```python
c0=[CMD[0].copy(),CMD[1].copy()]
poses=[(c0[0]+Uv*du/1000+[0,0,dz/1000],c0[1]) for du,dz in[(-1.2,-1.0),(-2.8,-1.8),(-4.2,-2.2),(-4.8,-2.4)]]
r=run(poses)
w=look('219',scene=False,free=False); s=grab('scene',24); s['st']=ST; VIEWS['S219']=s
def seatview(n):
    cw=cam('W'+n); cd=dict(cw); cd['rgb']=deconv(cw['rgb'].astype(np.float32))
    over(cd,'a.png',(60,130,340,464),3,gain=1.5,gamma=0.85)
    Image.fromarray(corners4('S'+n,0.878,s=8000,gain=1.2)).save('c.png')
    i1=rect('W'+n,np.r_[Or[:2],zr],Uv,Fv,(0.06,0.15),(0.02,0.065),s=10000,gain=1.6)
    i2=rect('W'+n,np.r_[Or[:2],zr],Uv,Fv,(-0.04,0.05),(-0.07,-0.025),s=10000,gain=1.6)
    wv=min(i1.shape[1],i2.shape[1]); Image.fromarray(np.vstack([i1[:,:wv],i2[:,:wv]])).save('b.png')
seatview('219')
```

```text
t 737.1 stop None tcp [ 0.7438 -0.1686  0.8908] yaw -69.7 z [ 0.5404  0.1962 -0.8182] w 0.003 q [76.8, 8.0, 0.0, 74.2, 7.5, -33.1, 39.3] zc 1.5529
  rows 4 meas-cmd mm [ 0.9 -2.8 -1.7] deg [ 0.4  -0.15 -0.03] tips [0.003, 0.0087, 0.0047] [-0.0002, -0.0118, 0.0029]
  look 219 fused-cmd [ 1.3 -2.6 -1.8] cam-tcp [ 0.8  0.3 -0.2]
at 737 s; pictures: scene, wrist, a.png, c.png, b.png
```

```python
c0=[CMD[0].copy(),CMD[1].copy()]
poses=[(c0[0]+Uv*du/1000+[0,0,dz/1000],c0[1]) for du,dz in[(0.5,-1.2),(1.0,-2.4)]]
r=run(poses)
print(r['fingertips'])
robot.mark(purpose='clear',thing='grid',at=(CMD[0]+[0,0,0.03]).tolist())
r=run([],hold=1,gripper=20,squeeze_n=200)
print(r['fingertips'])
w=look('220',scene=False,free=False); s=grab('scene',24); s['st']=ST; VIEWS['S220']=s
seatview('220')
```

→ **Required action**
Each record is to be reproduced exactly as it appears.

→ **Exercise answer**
```python
c0=[CMD[0].copy(),CMD[1].copy()]
poses=[(c0[0]+Uv*du/1000+[0,0,dz/1000],c0[1]) for du,dz in[(-1.2,-1.0),(-2.8,-1.8),(-4.2,-2.2),(-4.8,-2.4)]]
r=run(poses)
w=look('219',scene=False,free=False); s=grab('scene',24); s['st']=ST; VIEWS['S219']=s
def seatview(n):
    cw=cam('W'+n); cd=dict(cw); cd['rgb']=deconv(cw['rgb'].astype(np.float32))
    over(cd,'a.png',(60,130,340,464),3,gain=1.5,gamma=0.85)
    Image.fromarray(corners4('S'+n,0.878,s=8000,gain=1.2)).save('c.png')
    i1=rect('W'+n,np.r_[Or[:2],zr],Uv,Fv,(0.06,0.15),(0.02,0.065),s=10000,gain=1.6)
    i2=rect('W'+n,np.r_[Or[:2],zr],Uv,Fv,(-0.04,0.05),(-0.07,-0.025),s=10000,gain=1.6)
    wv=min(i1.shape[1],i2.shape[1]); Image.fromarray(np.vstack([i1[:,:wv],i2[:,:wv]])).save('b.png')
seatview('219')
```

```text
t 737.1 stop None tcp [ 0.7438 -0.1686  0.8908] yaw -69.7 z [ 0.5404  0.1962 -0.8182] w 0.003 q [76.8, 8.0, 0.0, 74.2, 7.5, -33.1, 39.3] zc 1.5529
  rows 4 meas-cmd mm [ 0.9 -2.8 -1.7] deg [ 0.4  -0.15 -0.03] tips [0.003, 0.0087, 0.0047] [-0.0002, -0.0118, 0.0029]
  look 219 fused-cmd [ 1.3 -2.6 -1.8] cam-tcp [ 0.8  0.3 -0.2]
at 737 s; pictures: scene, wrist, a.png, c.png, b.png
```

```python
c0=[CMD[0].copy(),CMD[1].copy()]
poses=[(c0[0]+Uv*du/1000+[0,0,dz/1000],c0[1]) for du,dz in[(0.5,-1.2),(1.0,-2.4)]]
r=run(poses)
print(r['fingertips'])
robot.mark(purpose='clear',thing='grid',at=(CMD[0]+[0,0,0.03]).tolist())
r=run([],hold=1,gripper=20,squeeze_n=200)
print(r['fingertips'])
w=look('220',scene=False,free=False); s=grab('scene',24); s['st']=ST; VIEWS['S220']=s
seatview('220')
```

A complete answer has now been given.